Die beiden Freundinnen liebten diese Abwechslung aus dem Heimalltag und es war jedes Mal ein spannendes Ritual sich für den Abend zurechtzumachen. Sie schminkten sich gegenseitig und waren megaaufgeregt bei der Frage: „Was anziehen?“ Da die Anzahl und Vielfältigkeit ihrer Kleidungsstücke begrenzt war, tauschten sie untereinander ihre Klamotten. Auch am morgigen Samstag hatten sie vor, sich wieder in das Getümmel der tanzwütigen Menge zu stürzen.

„Was meinst du?“, fragte Hanna kichernd wie ein Troll, „ob Jörg es schafft eine Flasche von dem Kaugummilikör ins Heim zu schmuggeln? Damit kommen wir vorher schon in Stimmung und sind nicht gezwungen später im Klub so viel Kohle für Alkohol auszugeben.“

„Dein Jörg schafft das mit Sicherheit“, antwortete diese schmunzelnd.
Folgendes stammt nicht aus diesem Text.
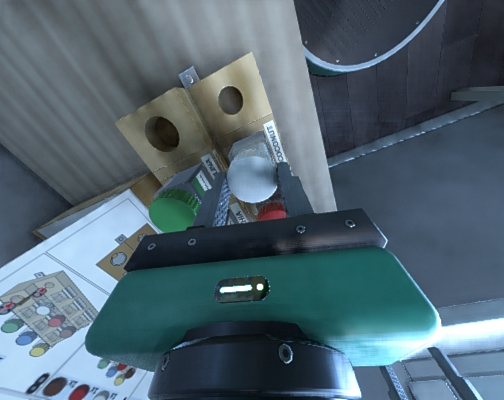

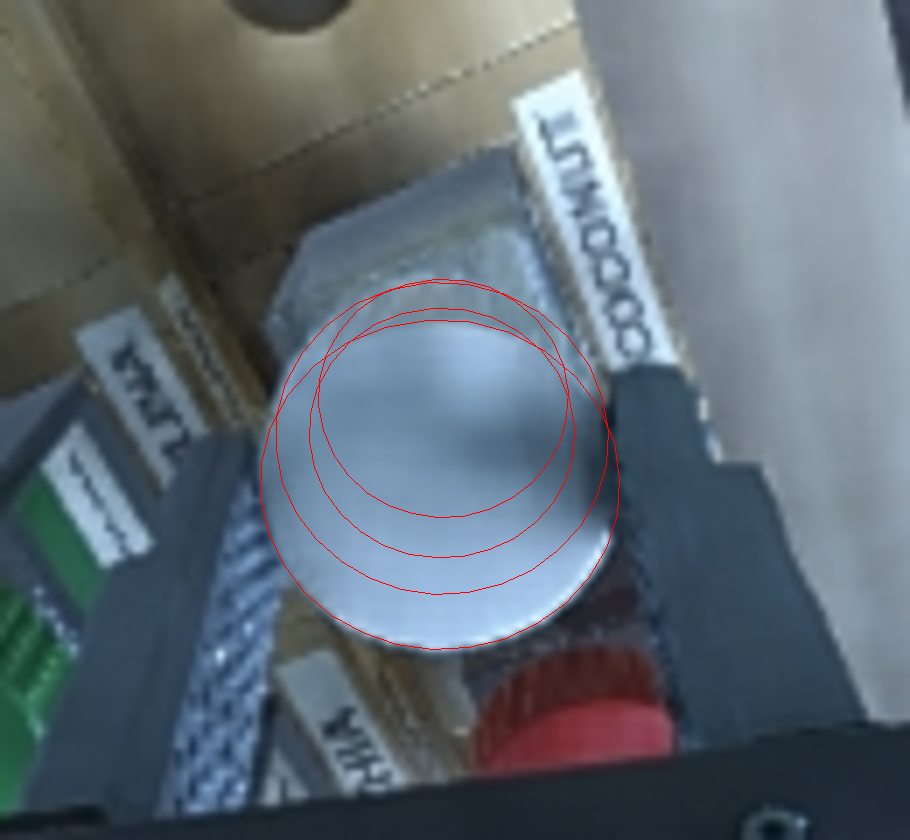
„Das ist nicht mein Jörg. Was unterstellst du mir denn da? Wir verstehen uns halt, das ist alles“, brauste Hanna auf. „Wir sind nur gute Freunde.“

„Ist klar. Nur gute Freunde. Du kennst ja meine Meinung zu diesem Thema. Nur Freundschaft zwischen Mann und Frau gibt es nicht und wird es nie geben. Einer von beiden hegt stets und ständig Gefühle für den anderen. Auch wenn man das nicht wahrhaben will. Man kommt aus der Sache nicht wieder heil raus, ohne dass sie oder er vor den Kopf gestoßen wird. Glaub mir das.“

„Bei uns ist das absolut nicht so“, erwiderte Hanna, allerdings nicht wirklich überzeugend. Sie hatte selbst noch nicht herausgefunden, wie sie zu Jörg stand und wie ihre Verbindung zu deuten war. Um im Moment aber von sich abzulenken, fing sie eifrig an, auf Conny einzureden.

„Na dir ist ja nie ein männliches Wesen recht. Entweder ist er zu kurz geraten, zu dick, zu dünn oder nicht studiert genug. Keiner entspricht deinen Anforderungen. Du bist reichlich wählerisch meine Liebe.“

„So dramatisch ist das nun auch wieder nicht. Aber die meisten Jungs die hier auf dem Dorf rumhängen sind nun mal schlichtweg langweilig, vor allem zu kindlich und ohne jede Lebenserfahrung. Ich wünsche mir eben einen reiferen, gebildeten und kultivierten Freund. Gegen ein wenig Attraktivität seiner Person hätte ich auch nichts einzuwenden.“

Hanna lachte schallend und sagte: „Träum weiter. Wo meinst du denn, den hier herzubekommen? Da wirst du nicht umhinkommen dir einen geeigneten Kandidaten eigenhändig zu backen.“

Während sie sprach, angelte sie betont unauffällig nach der Zigarettenpackung, die Conny neben sich auf die Mauer gelegt hatte. Diese ließ sie gewähren und gab vor, nichts mitzubekommen. Ihr war es eh nicht möglich, Hanna vom Rauchen abzuhalten. Zumindest dämmte sie mit ihren Aktionen den Konsum ihrer Freundin hin und wieder ein.

Verwirrt, da von Conny kein Protest erklang, zündete sich Hanna ihre ergatterte Zigarette an. Genüsslich blies sie winzige Kringel in die Luft. Schweigend saßen die Freundinnen noch eine Weile nebeneinander auf ihrem Lieblingsplatz, genossen den lauen Sommerabend und hingen ihren Gedanken nach.